心配なことがあるとなかなか眠れないということはよく経験することです。

これは活性化した炎症性細胞や脳細胞の隣にあるマイクログリアという脳の免疫細胞を刺激して

IL1βやTNFαという炎症を引き起こすサイトカインの産生をおこして、脳に炎症状態を引き起こすために起こります。

 

ヒトはストレスを外に排出すべきものと認識して炎症反応を超します。

仕事が忙しい、いやな上司がいる、食生活の乱れ、高血圧、糖尿病、ニキビなどがあると

脳、腸、皮膚を含む全身の臓器に慢性の炎症を引き起こしてしまうのです。

ニキビ、赤ら顔の方では半数の方に便秘、下痢などの消化器症状、やる気が出ないなどの精神症状が出るといわれています。

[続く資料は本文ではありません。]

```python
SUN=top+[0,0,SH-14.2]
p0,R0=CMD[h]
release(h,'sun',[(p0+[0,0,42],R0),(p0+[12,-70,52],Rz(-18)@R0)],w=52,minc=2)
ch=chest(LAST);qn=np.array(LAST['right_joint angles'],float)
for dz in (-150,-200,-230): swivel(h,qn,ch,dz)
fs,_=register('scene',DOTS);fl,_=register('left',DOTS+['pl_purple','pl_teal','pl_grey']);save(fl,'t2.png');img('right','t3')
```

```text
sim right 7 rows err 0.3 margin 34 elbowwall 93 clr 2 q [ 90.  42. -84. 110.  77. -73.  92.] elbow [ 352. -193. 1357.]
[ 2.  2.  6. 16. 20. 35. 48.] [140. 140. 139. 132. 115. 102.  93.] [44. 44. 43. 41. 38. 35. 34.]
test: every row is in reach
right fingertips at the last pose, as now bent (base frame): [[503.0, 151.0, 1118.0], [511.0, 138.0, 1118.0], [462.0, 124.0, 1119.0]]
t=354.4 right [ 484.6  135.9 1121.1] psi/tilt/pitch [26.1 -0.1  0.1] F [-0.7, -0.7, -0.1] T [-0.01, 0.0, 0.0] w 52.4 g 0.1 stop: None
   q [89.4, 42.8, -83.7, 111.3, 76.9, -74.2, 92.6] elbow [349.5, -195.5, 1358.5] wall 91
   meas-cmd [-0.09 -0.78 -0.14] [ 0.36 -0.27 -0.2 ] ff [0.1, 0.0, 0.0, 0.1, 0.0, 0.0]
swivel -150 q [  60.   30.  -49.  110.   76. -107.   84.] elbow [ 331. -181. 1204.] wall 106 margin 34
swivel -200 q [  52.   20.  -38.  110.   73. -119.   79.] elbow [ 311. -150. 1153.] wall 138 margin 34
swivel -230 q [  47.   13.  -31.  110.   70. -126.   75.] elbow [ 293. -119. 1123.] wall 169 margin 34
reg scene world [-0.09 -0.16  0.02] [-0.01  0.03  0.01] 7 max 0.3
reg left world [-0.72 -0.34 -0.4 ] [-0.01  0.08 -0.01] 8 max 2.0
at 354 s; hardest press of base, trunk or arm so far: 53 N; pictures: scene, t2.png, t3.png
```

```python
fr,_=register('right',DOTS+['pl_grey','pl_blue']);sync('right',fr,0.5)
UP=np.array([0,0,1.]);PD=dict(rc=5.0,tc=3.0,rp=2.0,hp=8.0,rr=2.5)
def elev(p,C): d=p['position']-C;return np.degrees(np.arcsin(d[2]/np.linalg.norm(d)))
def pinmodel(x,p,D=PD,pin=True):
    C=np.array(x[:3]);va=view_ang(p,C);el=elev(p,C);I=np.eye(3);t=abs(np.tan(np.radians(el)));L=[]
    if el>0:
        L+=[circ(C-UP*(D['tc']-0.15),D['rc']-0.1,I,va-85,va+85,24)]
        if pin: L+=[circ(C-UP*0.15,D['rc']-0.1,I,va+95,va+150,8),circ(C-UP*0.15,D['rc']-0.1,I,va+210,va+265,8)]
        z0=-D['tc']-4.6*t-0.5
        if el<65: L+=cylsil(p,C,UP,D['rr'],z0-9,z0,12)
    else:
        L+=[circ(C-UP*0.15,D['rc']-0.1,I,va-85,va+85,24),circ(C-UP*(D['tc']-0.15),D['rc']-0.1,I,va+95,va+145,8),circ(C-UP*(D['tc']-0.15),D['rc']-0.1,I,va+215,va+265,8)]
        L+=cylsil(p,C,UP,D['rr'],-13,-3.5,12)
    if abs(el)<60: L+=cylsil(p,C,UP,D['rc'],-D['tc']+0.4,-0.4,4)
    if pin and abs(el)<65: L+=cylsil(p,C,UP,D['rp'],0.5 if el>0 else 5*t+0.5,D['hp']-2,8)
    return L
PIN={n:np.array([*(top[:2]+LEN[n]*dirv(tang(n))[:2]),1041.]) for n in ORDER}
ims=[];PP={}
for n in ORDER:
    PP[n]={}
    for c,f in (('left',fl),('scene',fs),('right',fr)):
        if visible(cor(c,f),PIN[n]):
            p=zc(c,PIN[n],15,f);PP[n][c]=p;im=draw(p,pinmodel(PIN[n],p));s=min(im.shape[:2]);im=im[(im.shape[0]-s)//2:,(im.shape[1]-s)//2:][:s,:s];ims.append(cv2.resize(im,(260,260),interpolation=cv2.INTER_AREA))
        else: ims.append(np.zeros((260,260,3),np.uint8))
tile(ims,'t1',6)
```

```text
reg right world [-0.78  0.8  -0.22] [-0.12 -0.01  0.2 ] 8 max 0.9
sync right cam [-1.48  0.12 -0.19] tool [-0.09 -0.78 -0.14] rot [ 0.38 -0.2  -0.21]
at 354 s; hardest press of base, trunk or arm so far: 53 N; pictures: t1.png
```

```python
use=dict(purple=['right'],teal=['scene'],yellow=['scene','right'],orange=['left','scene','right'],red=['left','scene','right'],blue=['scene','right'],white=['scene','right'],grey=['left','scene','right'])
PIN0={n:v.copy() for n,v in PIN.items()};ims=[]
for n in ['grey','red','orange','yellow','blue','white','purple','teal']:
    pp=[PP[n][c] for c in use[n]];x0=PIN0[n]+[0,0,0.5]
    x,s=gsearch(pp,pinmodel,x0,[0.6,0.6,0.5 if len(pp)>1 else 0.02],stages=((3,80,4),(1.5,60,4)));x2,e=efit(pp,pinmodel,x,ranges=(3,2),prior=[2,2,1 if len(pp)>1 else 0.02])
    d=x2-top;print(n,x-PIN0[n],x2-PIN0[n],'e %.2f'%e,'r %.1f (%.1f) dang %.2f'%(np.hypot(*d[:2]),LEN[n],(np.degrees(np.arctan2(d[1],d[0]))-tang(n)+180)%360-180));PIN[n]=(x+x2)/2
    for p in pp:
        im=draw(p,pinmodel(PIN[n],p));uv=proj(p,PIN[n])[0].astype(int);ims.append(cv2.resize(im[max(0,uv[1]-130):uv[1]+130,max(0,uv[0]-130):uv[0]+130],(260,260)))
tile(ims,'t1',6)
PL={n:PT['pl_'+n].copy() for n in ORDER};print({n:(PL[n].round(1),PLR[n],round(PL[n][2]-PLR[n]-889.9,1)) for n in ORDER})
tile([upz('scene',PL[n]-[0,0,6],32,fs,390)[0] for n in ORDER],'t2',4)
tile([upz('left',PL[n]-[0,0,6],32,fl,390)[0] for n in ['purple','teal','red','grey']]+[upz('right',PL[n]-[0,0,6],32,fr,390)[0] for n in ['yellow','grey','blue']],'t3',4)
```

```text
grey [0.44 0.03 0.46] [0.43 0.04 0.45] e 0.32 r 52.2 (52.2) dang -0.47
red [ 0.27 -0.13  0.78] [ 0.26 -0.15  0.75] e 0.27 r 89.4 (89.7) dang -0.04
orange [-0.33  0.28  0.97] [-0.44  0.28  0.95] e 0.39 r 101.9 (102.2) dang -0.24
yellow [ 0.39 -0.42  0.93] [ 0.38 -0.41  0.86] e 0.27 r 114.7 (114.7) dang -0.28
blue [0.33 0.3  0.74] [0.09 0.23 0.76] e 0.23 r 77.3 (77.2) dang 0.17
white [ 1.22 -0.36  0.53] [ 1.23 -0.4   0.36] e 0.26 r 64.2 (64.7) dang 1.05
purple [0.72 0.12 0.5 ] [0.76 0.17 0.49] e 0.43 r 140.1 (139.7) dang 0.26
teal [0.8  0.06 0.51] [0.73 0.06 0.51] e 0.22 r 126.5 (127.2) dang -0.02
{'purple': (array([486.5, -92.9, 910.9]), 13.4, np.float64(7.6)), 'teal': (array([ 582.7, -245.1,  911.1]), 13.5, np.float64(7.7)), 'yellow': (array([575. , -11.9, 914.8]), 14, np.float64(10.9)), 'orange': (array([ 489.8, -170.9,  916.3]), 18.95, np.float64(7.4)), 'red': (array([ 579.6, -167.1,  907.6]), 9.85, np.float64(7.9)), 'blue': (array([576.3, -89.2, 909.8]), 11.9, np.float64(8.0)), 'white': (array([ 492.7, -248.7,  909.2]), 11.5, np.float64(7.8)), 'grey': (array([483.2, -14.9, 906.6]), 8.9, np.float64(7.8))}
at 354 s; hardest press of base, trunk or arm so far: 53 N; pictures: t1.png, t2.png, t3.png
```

これらの症状を改善する大きな方法が食生活の改善です。

 

 

乳酸菌、ビフィズス菌などを積極的にとり、高糖質、高脂質食をさけ和食中心の腹八分の食事をするようにしましょう。

脳神経の過剰な炎症を抑制して、鎮静作用を発揮するガンマアミノ酪酸(GABA)

を乳酸菌が産生することも報告されています。

摂取した乳酸菌は腸ですぐ死滅するので、摂取は継続的に行うことが必要です。

GABAは脳、腸、皮膚の炎症をおさえ、 睡眠の質を上げるといわれています。

発想を転換して乳酸菌ではなく、乳酸菌が生産するものをとることも大切です。

食生活の改善だけで質の高い睡眠が得られる可能性が増加します。

 

睡眠の質を上げて、食生活をただすということはスキンケア、メンタルケアの基本中の基本です。

優れたスキンケア用品を使用するだけでなく、睡眠の質の向上や食生活にも配慮しましょう。

 

皮膚科で見逃されやすいものが、食生活の乱れや心の状態です。

皮膚は心の鏡です。

 

美しい肌は心を豊かに、体を元気にします。